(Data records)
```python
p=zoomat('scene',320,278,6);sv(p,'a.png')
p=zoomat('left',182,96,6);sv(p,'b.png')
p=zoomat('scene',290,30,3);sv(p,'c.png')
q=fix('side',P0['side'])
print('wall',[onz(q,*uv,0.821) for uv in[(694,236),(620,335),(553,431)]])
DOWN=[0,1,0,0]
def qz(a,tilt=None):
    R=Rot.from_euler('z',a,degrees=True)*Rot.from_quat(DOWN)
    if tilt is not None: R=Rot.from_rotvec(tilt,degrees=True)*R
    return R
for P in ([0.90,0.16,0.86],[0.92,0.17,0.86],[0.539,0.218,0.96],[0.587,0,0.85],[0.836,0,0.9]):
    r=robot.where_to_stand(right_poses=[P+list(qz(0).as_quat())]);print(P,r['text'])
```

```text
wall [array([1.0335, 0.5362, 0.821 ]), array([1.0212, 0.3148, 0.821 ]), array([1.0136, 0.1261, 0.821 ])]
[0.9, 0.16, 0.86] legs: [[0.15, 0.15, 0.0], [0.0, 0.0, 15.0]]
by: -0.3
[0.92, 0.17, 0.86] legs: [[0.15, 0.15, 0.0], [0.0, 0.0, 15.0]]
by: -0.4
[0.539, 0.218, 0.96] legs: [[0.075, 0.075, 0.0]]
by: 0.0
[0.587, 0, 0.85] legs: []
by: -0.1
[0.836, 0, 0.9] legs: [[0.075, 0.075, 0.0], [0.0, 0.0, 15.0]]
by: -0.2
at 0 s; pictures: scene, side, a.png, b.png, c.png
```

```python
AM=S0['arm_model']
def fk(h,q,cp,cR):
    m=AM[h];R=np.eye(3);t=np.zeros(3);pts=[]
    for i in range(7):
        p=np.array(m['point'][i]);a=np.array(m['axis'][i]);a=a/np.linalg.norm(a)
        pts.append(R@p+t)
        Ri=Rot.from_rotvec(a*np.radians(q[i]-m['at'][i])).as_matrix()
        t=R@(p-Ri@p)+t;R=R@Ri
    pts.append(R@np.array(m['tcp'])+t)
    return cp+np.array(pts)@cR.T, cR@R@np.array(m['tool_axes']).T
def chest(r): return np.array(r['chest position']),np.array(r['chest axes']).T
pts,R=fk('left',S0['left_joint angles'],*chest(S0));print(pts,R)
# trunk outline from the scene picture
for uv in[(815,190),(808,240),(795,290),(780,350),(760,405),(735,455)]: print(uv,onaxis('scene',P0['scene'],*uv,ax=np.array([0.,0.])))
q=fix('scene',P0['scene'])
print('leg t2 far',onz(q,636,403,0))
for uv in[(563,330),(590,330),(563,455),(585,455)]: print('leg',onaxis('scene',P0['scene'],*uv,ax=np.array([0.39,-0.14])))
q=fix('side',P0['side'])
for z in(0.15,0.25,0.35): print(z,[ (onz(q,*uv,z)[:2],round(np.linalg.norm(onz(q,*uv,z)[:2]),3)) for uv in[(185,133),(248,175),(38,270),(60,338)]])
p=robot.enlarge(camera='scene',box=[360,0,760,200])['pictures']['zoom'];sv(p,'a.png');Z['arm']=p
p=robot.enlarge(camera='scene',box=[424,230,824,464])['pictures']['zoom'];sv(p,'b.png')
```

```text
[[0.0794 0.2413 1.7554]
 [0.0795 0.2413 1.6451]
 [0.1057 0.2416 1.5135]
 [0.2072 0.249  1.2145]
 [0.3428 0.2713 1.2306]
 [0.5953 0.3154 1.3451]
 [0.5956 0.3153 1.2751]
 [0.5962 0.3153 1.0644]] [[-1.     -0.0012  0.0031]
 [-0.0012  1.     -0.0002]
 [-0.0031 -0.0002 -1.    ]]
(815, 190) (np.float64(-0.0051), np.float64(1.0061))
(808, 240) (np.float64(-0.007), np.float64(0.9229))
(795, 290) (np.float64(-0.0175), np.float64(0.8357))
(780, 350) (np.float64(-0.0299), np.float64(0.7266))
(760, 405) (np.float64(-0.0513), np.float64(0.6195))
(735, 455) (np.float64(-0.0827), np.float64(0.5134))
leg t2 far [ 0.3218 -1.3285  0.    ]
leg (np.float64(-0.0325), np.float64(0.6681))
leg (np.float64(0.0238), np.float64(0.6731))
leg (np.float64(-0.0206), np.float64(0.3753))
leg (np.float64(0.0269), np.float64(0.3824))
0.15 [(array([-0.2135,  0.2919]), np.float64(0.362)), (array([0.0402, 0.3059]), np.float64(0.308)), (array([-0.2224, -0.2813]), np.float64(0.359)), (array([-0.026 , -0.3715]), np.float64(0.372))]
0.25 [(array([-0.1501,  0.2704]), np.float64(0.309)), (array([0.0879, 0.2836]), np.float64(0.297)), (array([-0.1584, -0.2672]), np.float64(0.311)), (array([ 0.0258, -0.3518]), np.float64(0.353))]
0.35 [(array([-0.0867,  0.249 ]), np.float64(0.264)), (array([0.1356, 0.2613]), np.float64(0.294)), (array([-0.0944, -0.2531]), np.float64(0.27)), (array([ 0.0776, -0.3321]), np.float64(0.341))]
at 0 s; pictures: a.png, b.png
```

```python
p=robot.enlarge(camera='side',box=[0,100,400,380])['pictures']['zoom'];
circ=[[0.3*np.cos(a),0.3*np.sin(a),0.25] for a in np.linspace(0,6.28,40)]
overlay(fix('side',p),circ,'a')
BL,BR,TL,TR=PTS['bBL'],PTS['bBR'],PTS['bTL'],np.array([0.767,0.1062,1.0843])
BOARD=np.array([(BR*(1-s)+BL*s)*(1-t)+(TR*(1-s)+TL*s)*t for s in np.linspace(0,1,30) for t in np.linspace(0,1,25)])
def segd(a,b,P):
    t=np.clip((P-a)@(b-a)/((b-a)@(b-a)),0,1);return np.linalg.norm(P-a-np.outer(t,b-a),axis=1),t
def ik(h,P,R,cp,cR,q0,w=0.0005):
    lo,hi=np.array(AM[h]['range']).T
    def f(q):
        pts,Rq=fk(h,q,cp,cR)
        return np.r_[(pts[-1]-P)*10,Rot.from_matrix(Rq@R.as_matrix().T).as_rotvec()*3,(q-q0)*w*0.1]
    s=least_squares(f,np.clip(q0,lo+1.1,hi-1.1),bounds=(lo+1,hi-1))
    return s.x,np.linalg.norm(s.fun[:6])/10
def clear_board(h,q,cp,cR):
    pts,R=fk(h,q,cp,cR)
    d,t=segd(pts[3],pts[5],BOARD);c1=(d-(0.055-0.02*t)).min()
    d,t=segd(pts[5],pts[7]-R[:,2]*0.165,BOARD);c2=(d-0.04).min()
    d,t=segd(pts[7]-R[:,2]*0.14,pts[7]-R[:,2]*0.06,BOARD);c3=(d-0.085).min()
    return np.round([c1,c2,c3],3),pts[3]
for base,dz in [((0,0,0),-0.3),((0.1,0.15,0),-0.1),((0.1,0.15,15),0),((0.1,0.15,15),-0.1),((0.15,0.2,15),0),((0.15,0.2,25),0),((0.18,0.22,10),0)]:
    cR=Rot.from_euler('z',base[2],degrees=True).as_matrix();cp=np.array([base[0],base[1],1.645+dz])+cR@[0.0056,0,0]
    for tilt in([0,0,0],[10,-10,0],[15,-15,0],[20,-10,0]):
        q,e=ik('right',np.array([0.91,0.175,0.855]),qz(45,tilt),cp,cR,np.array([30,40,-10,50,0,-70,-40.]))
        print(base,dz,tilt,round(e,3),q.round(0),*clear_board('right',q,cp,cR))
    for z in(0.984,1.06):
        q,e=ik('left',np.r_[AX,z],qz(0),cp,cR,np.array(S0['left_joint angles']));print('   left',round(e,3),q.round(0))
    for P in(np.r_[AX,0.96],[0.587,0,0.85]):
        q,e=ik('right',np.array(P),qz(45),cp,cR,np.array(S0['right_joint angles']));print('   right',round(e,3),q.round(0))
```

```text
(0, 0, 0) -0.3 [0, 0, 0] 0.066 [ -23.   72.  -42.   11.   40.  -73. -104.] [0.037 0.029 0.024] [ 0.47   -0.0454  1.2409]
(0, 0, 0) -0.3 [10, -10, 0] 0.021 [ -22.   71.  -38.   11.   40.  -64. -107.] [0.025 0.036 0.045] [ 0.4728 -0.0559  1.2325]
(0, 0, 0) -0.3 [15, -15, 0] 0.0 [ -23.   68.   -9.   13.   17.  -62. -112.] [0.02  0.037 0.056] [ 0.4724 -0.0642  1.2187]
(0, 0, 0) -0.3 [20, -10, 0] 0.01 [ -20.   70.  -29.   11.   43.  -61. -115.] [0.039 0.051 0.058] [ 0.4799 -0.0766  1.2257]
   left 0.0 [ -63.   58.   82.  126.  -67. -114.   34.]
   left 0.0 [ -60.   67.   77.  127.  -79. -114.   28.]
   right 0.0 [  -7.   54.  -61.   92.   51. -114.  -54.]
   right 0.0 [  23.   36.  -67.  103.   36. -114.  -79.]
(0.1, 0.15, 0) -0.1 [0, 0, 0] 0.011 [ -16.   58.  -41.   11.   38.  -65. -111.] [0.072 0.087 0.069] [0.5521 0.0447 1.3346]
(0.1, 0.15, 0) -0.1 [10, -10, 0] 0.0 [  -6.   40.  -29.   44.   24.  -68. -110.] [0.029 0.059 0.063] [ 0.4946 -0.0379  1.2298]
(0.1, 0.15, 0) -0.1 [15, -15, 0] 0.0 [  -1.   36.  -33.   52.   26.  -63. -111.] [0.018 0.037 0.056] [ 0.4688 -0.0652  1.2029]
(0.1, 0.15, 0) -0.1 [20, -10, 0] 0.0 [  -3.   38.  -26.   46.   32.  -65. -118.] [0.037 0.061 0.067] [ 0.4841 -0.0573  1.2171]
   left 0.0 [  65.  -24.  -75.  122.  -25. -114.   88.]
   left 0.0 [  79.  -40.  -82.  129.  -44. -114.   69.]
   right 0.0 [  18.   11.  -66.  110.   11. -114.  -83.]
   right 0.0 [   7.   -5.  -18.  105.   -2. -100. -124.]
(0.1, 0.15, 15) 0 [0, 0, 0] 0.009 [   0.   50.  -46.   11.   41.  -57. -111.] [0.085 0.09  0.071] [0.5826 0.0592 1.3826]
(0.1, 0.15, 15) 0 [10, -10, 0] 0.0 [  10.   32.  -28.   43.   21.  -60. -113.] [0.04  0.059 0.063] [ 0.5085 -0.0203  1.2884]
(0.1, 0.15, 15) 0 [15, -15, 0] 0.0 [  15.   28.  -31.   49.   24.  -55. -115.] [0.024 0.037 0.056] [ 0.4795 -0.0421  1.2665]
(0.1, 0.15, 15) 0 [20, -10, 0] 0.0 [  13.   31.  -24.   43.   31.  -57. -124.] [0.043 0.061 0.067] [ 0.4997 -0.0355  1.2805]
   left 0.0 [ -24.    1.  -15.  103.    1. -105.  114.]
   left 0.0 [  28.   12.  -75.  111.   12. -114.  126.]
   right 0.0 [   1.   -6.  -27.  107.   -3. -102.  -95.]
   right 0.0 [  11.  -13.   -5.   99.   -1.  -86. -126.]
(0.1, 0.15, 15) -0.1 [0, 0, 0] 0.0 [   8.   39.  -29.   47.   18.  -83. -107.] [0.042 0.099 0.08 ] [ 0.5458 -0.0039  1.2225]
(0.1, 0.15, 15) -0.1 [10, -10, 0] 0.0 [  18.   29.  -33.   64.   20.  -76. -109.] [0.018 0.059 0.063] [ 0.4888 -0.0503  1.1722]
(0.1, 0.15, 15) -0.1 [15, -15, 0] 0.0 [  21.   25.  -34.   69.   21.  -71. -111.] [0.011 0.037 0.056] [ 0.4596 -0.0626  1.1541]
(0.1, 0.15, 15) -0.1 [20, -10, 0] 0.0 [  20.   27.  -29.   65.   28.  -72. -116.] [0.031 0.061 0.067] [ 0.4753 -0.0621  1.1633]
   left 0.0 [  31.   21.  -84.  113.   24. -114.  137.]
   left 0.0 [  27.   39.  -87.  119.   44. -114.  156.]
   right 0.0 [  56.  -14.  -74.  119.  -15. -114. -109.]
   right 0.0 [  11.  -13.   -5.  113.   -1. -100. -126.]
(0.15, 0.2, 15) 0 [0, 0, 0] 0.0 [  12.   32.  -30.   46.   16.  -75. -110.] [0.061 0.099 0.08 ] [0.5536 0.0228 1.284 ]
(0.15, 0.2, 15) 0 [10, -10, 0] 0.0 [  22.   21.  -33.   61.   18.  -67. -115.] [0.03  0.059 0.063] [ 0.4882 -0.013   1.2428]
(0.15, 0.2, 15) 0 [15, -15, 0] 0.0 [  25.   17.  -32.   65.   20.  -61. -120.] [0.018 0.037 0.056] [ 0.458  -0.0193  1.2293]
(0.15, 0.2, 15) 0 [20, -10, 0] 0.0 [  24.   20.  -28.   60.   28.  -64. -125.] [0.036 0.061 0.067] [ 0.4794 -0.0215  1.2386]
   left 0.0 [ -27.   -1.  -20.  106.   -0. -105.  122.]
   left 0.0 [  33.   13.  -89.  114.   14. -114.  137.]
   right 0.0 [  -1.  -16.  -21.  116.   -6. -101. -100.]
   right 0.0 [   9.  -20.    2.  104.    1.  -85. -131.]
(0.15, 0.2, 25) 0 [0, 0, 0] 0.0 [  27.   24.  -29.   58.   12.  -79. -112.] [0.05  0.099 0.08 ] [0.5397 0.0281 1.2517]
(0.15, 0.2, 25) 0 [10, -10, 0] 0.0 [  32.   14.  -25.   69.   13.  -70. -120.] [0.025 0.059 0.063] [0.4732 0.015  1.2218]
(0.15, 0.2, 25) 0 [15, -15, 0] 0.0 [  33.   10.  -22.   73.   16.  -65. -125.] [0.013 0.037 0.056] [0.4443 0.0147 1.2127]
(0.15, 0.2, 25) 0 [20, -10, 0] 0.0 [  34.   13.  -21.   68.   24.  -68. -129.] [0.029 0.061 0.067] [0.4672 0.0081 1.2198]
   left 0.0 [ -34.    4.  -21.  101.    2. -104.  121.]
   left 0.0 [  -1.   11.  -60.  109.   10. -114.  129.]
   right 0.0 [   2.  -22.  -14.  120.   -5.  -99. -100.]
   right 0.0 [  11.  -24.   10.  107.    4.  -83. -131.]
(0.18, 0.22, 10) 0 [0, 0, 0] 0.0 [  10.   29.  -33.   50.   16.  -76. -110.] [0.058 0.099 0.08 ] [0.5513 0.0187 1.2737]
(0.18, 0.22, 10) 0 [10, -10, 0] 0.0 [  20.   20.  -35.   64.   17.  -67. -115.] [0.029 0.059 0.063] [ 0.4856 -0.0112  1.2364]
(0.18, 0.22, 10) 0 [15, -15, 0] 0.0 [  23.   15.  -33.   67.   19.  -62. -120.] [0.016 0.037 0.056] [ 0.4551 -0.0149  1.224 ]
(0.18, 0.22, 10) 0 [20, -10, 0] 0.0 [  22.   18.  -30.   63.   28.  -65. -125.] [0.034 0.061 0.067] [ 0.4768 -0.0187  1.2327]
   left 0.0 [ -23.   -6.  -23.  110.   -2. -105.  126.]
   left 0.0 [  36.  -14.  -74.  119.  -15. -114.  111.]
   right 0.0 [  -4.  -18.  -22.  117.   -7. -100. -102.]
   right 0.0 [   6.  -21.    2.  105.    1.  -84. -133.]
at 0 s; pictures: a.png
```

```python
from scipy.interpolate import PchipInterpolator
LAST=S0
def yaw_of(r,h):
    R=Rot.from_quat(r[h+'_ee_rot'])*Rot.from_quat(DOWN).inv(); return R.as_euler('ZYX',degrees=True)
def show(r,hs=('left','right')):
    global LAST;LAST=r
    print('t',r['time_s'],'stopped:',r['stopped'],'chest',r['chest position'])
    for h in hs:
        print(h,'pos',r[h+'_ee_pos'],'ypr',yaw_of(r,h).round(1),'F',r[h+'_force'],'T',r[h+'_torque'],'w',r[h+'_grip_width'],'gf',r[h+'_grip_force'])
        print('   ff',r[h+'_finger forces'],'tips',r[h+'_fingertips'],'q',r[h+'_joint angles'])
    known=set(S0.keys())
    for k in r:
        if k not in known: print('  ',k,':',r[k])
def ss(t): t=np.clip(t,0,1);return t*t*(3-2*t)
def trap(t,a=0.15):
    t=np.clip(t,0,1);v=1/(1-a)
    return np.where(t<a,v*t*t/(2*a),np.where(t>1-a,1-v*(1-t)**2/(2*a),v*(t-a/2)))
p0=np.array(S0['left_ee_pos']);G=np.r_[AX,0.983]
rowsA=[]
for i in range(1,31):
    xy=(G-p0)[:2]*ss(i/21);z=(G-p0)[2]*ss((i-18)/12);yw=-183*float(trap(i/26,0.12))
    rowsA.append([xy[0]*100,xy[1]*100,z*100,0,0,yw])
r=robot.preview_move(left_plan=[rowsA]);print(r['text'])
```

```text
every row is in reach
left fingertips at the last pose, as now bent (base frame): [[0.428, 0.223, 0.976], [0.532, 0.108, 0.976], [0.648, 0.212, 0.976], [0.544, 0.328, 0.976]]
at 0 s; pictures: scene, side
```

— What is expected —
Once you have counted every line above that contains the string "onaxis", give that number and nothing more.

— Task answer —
2